The magnitude is defined as a function of \(A\), the maximum amplitude of horizontal displacement of the earth’s surface at a distance of \(\quantity{100}{km}\) from the epicentre, \[M_L=\log_{10}\left(\frac{A}{A_0}\right)\] where \[A_0=\quantity{1}{\mu m}=\quantity{10^{-6}}{m}\]

What is the magnitude of an earthquake causing a displacement, \(A\), equal to

  • \(\quantity{1.0}{\mu m}\)?

In this case, \(A=A_0\), so \[M_L=\log_{10}1=0 .\]

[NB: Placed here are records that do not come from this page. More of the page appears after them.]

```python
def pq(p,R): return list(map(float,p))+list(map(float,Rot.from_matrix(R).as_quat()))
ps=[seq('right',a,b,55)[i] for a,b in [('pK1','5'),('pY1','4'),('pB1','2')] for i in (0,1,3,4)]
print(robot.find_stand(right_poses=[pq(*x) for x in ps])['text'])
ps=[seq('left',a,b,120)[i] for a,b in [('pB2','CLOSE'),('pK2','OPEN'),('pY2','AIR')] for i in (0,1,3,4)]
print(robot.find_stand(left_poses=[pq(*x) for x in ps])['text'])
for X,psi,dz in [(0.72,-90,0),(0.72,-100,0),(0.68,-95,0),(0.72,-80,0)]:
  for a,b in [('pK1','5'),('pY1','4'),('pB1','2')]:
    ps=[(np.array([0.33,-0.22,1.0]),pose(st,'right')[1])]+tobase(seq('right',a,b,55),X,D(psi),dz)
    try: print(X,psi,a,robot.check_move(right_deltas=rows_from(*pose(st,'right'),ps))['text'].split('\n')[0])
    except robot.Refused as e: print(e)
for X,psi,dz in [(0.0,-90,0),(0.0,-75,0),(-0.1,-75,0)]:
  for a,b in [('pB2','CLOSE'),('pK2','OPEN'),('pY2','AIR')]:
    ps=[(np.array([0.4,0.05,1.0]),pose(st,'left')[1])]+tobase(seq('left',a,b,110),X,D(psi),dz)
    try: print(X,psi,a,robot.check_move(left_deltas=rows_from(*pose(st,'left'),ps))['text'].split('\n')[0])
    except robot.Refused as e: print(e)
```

Charles Richter chose this as the reference because no equipment existed at the time that could detect displacements this small.

Modern seismometers can detect movements smaller than this. How would they appear on the magnitude scale?

  • \(\quantity{1.0}{cm}\)?

\(\quantity{1.0}{cm}=\quantity{10^{-2}}{m}=\quantity{10^{4}}{\mu m}\), so \[M_L=\log_{10}{10^4}=4.0 .\]

This would be described as a minor or light earthquake, easily felt but causing minimal damage.

  • \(\quantity{30}{cm}\)?

\(\quantity{30}{cm}=\quantity{0.3}{m}=\quantity{3\times10^{5}}{\mu m}\), so \[M_L=\log_{10}{(3\times10^5)}\approx5.5 .\]

This would be a moderate earthquake, causing significant damage to poorly constructed buildings.

What was the surface displacement for the following earthquakes? What might that have looked or felt like?

  • New Zealand, 2011, \(M_L=6.1\)
To find \(A\) we can rearrange the formula and substitute in the \(M_L\) value. \[\begin{align*} M_L &= \log_{10}\left(\frac{A}{A_0}\right)\\ \frac{A}{A_0} &= 10^{M_L}\\ A &= \quantity{10^{6.1}\times 1.0}{\mu m}\\ &\approx \quantity{1.3}{m} \end{align*}\] If the earth’s surface moved \(\quantity{1.3}{m}\) you would expect it to cause severe damage to buildings, which is what happened in Christchurch in 2011.
  • Lincolnshire, 2008, \(M_L=5.2\)
\[\begin{align*} \frac{A}{A_0} &= 10^{M_L}\\ A &= \quantity{10^{5.2}}{\mu m}\\ &\approx \quantity{16}{cm} \end{align*}\]

This caused minor damage to buildings.

  • Chile, 1960, \(M_L=9.5\)
This was the strongest earthquake ever recorded on earth. \[\begin{align*} A&=\quantity{10^{9.5}}{\mu m}\\ &\approx\quantity{3.2}{km} \end{align*}\]

Do you find this surprising? How realistic do you think it is?

What factors may effect the reliability of this result?